Dynamic Operability Analysis of Nonlinear Processes Based on a Network View

The increase of raw material and energy costs has caused a shift in process design philosophy such that engineers are forced to design complex plants utilising heat integration and material recycles. The process design which is based only on steady-state economic considerations often leads to processes that are difficult to operate. The dynamic operability analysis on nonlinear multivariable chemical processes is often difficult to perform. Thus, the study of process dynamic operability on the earlier stages of process development is rarely considered. In this work, an approach based on a network perspective and the concept of dissipative systems is developed. This approach views a large-scale nonlinear process as an interconnected system of individual mass and energy balances (treated as subsystems) and as such can be represented by the simple nonlinear models of individual subsystems and the interconnections between them.
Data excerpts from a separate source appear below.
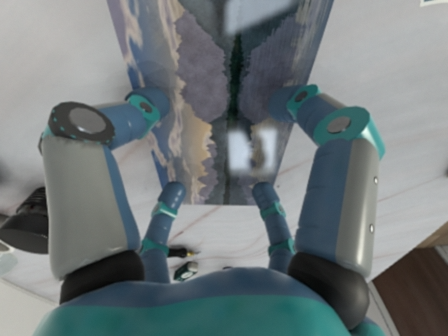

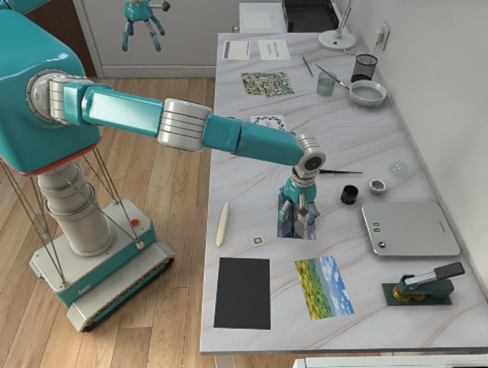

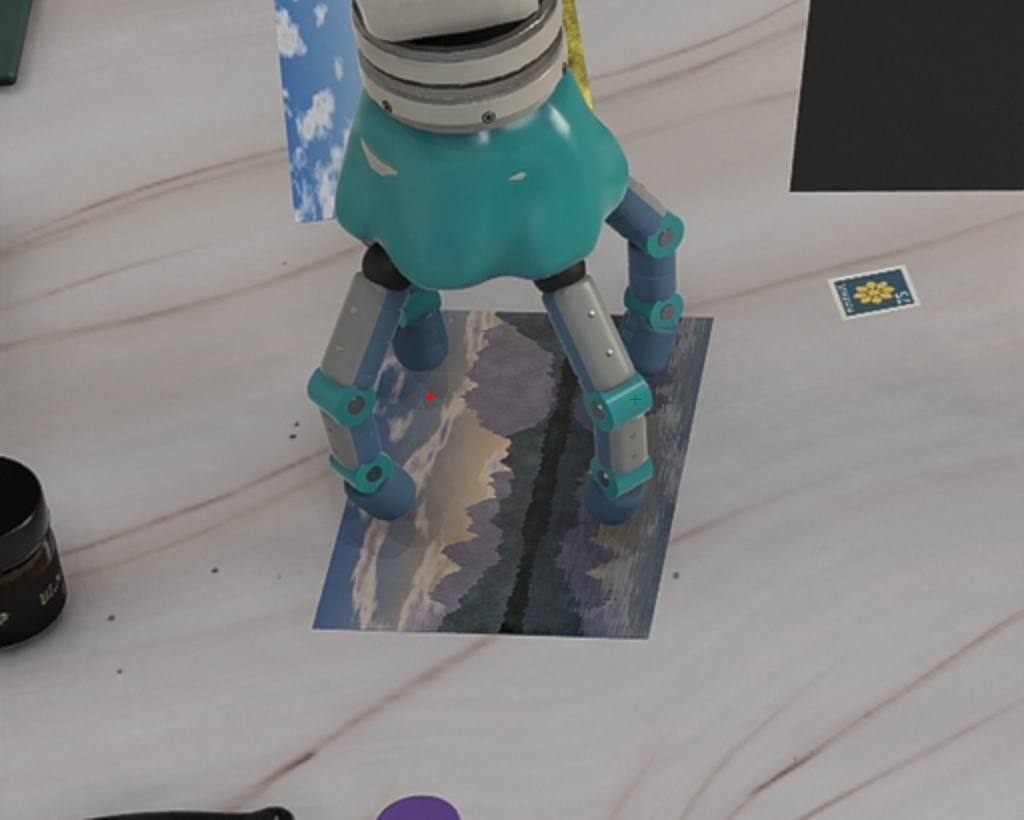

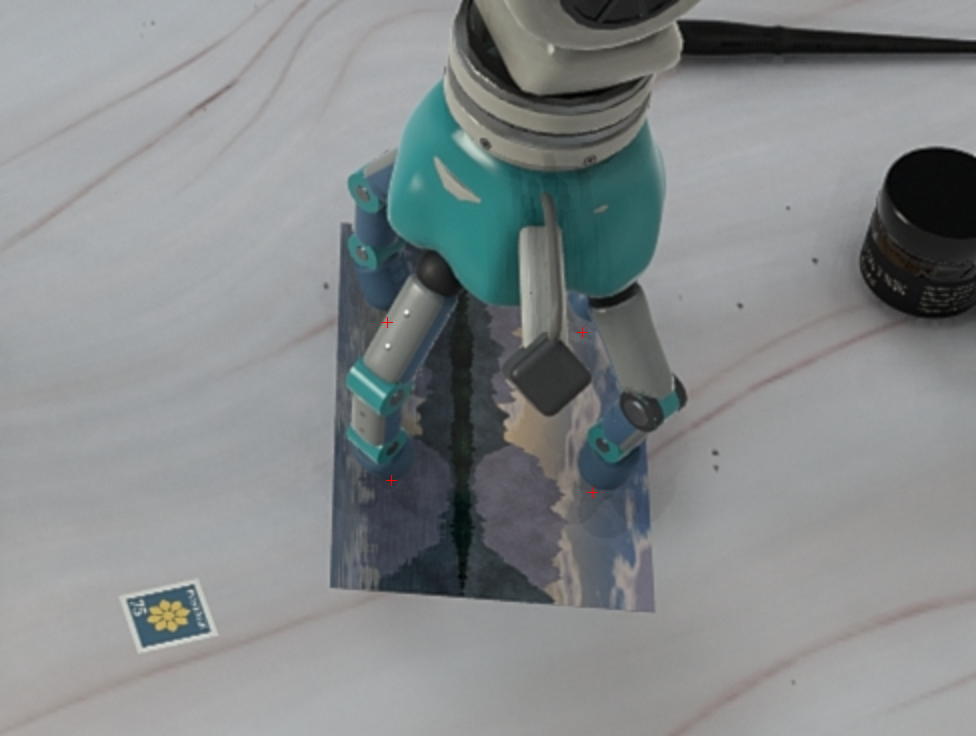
The dissipativity of these simple subsystems can often be easily determined based on dissipation inequalities. The dissipativity property (in terms of supply rate) of the entire nonlinear process can be parameterised by the dissipativity of individual subsystems, leading to a cluster of supply rates. The operability of the nonlinear process (e.g., stability and stabilizability) can then be determined based on the above parameterised dissipativity which is much less conservative than existing nonlinear analysis. The effects of interactions caused by the interconnections are considered explicitly in this network perspective. The stability and stabilizability analysis problem is then converted into a feasibility problem with linear matrix inequalities and can be solved numerically.